Inside the Frankfurt Stock Exchange on the night of the Nov. 9 elections. Photo: Thomas Lohnes/Getty

Economic Policy

Andreas Park is an associate professor of finance at University of Toronto Mississauga, Institute of Management and Innovation and the Rotman School of Management. He explains the fluctuations in the international markets and weighs in on Trump’s economic plan.

There was a dip in financial markets as the election results were coming in – what happened?

This dip happened at a time when the major markets were closed. The dip was really something in the futures market. It was noticeable that it happened. But at the end of the day, it’s not a reflection of the market as a whole.

If you look at the volatility at the moment, it’s actually very low. When you look at the volatility index – which is the major measure for volatility – there’s no indication that there’s a huge increase in volatility because of Trump. There is certainly some uncertainty involved. We don’t know what the man is like – what kind of decisions he’s really going to make.

What is Trump’s relationship with Wall Street?

You have to look at different levels. There’s the question of the regulation of financial institutions, to supervise what they’re doing and possibly to change some of the tax loopholes that some people who work on Wall Street enjoy and have the particular ability to exploit. Trump has come out very strongly against those loopholes and against people who exploit these loopholes.

But then when we think of financial markets as a whole, they should be to some degree a reflection of the economy. As far as markets are concerned, we should think about the real economy – Wall Street, stock prices, futures markets, exchange rates will reflect all of that.

One issue – which probably the banks hope for – is that given there is a Republican Congress, some of the regulations which they perceive to be burdensome will be changed. There are some parts of the regulation that came after the financial crisis that had unintended consequences that probably require some attention.

How will his economic policy affect Canada and the rest of the world?

Here’s one of the real concerns: he puts in a policy – huge tax cut of some form – that probably creates some economic boom in the short-term. But what happens if it goes south?

At the moment, we have a situation where there’s an extremely low interest rate. There’s no monetary policy instrument you have to avert a disaster in the economy. The only thing you have at this point is fiscal policy. You do poor fiscal policy, one way or another, you can get your country into a real problem.

If something bad happens in the U.S. – like the U.S. flies into a recession – of course Canada will suffer, and of course the rest of the world will suffer. We’re all connected.

At the same time if there is a boom, we will benefit from that short-term boom.

Should people be concerned about any of their personal investments?

We don’t know what’s happening.
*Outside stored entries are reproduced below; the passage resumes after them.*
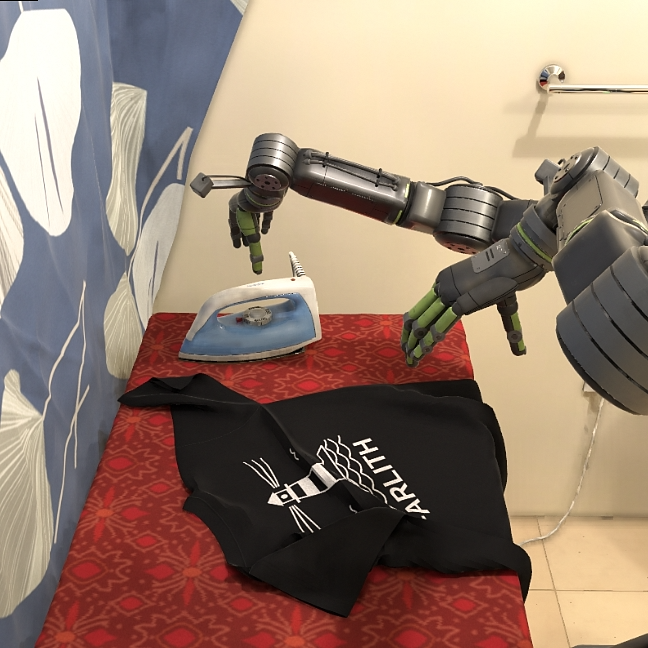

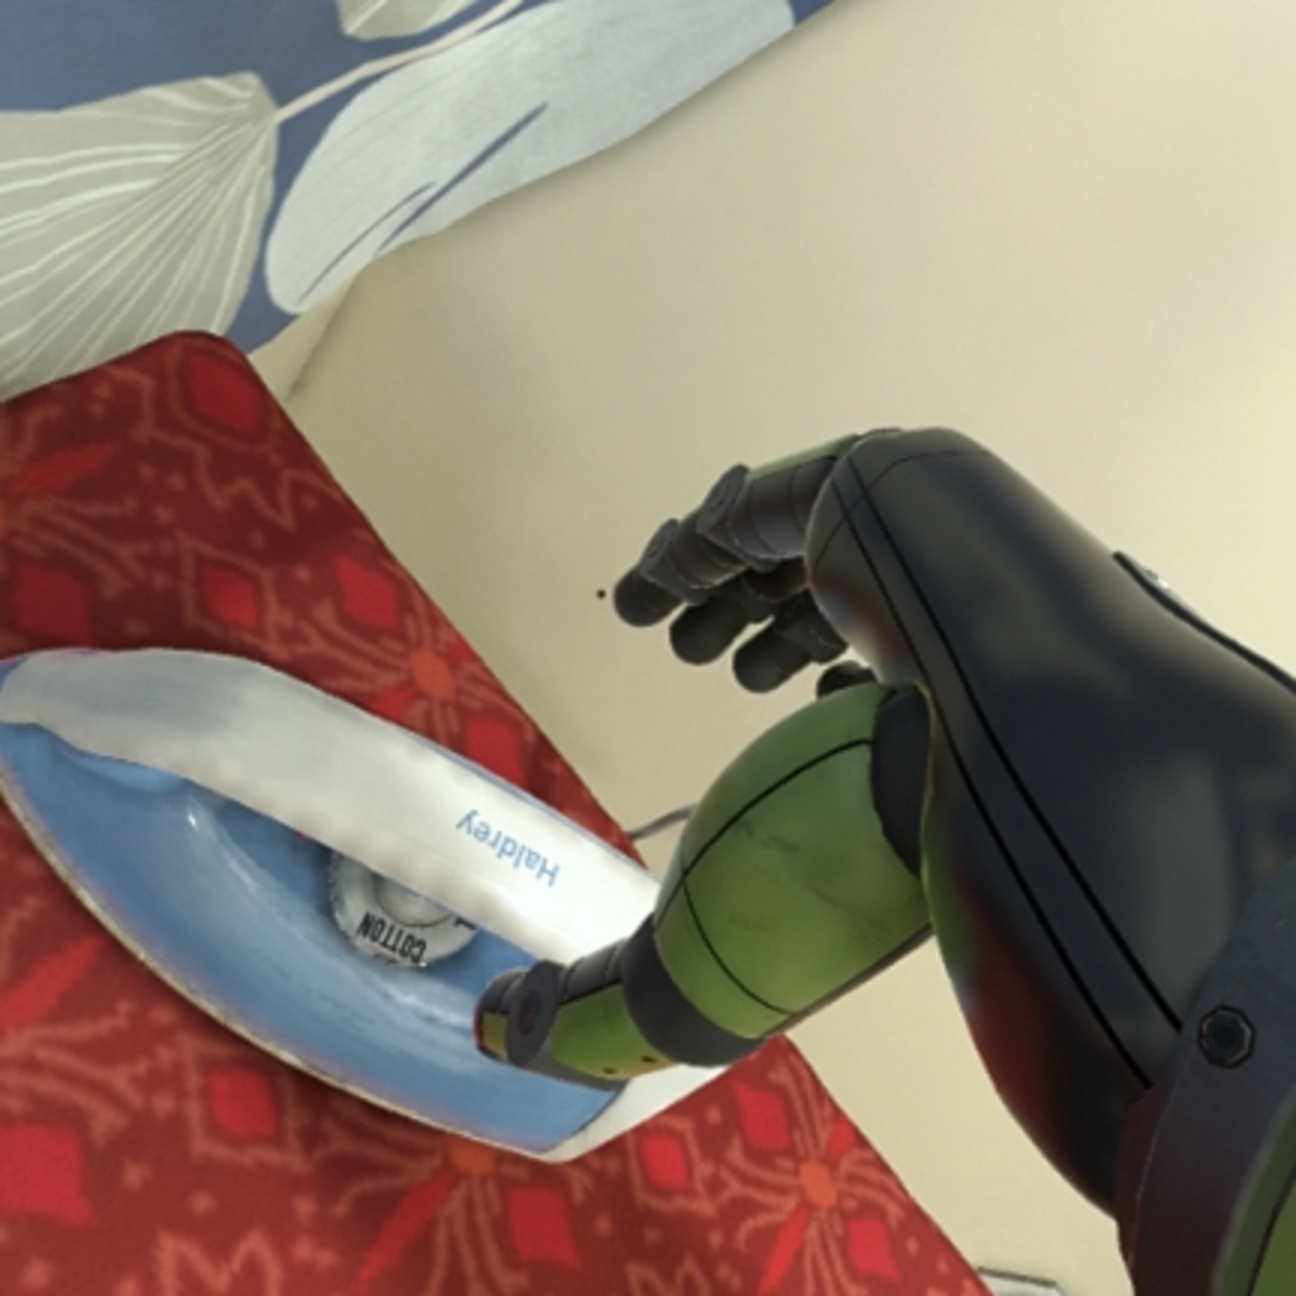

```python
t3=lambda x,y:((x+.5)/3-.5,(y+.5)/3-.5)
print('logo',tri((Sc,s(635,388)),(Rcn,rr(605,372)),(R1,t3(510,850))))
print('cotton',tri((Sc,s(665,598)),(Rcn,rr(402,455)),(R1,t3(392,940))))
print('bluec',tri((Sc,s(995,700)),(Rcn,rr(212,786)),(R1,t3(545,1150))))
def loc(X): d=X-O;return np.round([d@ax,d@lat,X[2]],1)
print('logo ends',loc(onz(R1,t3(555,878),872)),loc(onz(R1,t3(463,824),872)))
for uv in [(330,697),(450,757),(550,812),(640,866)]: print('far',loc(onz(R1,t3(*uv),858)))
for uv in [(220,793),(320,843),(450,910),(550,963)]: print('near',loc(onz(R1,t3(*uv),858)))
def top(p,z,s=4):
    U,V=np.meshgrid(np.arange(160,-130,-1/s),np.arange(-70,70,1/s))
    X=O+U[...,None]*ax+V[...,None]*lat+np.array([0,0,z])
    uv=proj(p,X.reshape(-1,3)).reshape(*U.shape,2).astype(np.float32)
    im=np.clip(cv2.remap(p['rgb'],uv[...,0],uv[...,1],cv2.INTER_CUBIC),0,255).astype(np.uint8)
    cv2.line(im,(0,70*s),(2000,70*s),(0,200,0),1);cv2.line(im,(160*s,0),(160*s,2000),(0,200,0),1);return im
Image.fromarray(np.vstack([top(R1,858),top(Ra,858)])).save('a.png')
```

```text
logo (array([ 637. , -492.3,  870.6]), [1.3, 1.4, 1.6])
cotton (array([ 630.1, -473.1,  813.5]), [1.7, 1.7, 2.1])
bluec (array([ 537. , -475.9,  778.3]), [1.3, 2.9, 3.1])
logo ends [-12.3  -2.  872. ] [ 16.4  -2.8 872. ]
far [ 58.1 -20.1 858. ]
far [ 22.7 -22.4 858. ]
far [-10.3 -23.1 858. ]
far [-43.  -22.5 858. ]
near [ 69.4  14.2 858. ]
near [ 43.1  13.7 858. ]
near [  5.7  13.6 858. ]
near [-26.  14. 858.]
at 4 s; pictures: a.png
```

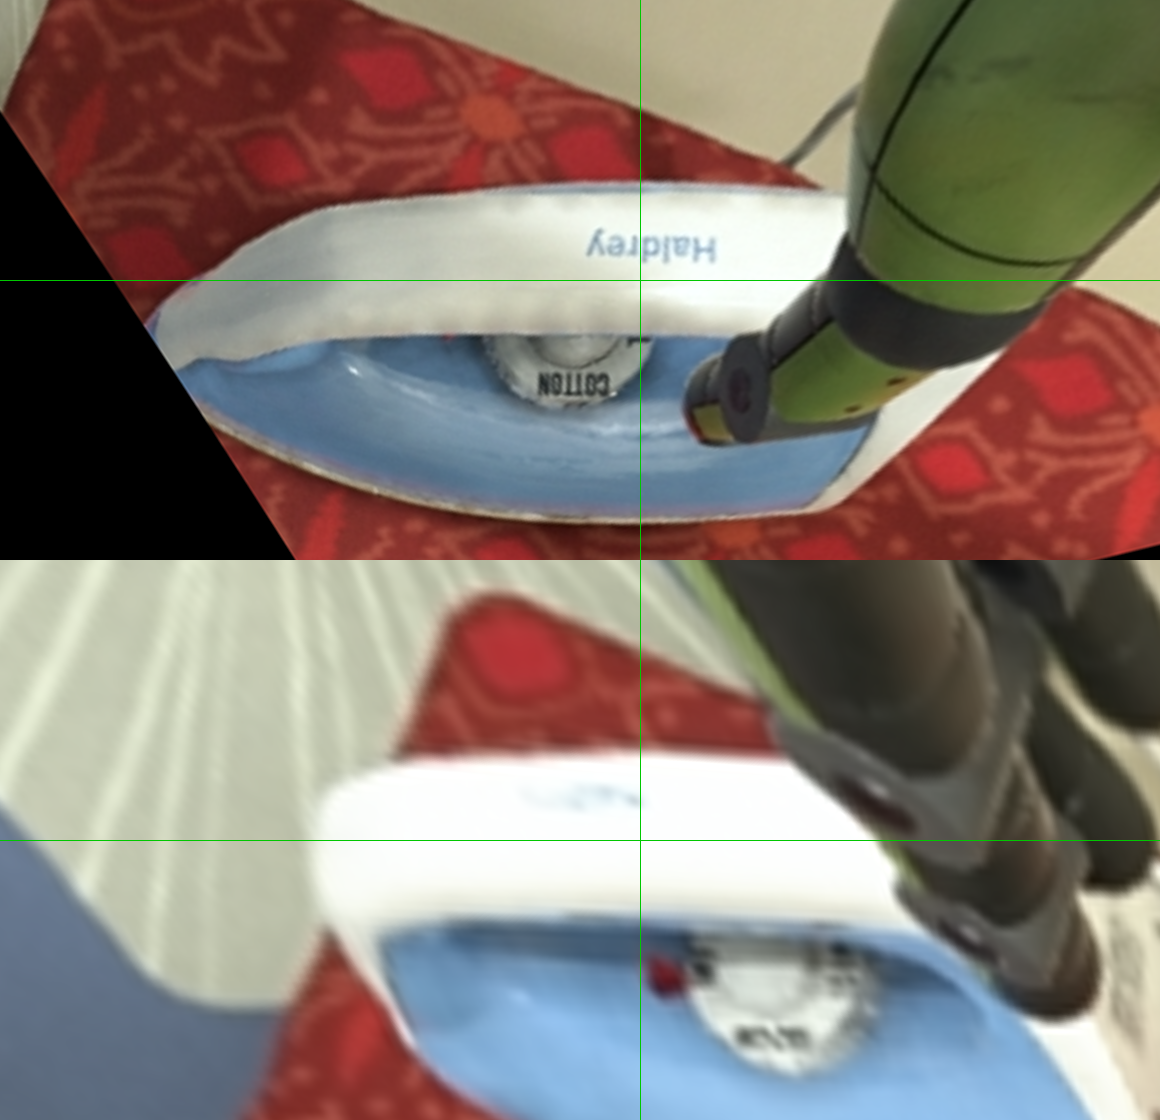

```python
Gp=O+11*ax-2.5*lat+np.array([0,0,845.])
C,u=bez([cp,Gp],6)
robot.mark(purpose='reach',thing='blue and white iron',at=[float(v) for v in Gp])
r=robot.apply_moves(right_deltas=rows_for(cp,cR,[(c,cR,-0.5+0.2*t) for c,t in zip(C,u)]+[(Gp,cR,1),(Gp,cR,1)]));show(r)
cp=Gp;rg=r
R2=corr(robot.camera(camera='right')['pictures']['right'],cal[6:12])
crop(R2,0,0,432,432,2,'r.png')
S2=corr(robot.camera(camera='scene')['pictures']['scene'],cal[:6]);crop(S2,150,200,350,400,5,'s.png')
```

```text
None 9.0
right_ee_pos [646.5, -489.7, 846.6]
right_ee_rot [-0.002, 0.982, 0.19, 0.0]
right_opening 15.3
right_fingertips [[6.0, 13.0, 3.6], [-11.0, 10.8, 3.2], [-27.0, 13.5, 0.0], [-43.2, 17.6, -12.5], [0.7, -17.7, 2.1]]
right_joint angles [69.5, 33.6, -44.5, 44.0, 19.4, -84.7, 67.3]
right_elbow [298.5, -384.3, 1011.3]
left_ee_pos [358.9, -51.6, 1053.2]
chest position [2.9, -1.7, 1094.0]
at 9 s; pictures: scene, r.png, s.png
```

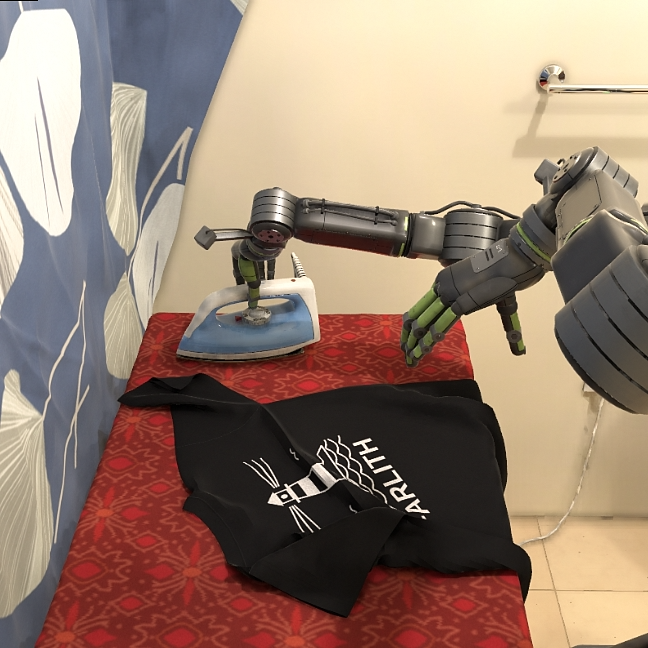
It could go either way. If he implements what he says he will do, I think things don’t look great because in the long-run he will probably create huge deficits and that has the capacity to create a prolonged recession.

If he kills Obamacare, short of the big cost-factor, you’re harming people who don’t have insurance. That takes money out of their pockets. That will have a negative economic impact on their spending behaviour.

The average investor should make sure that he/she is well-diversified – this is the usual advice.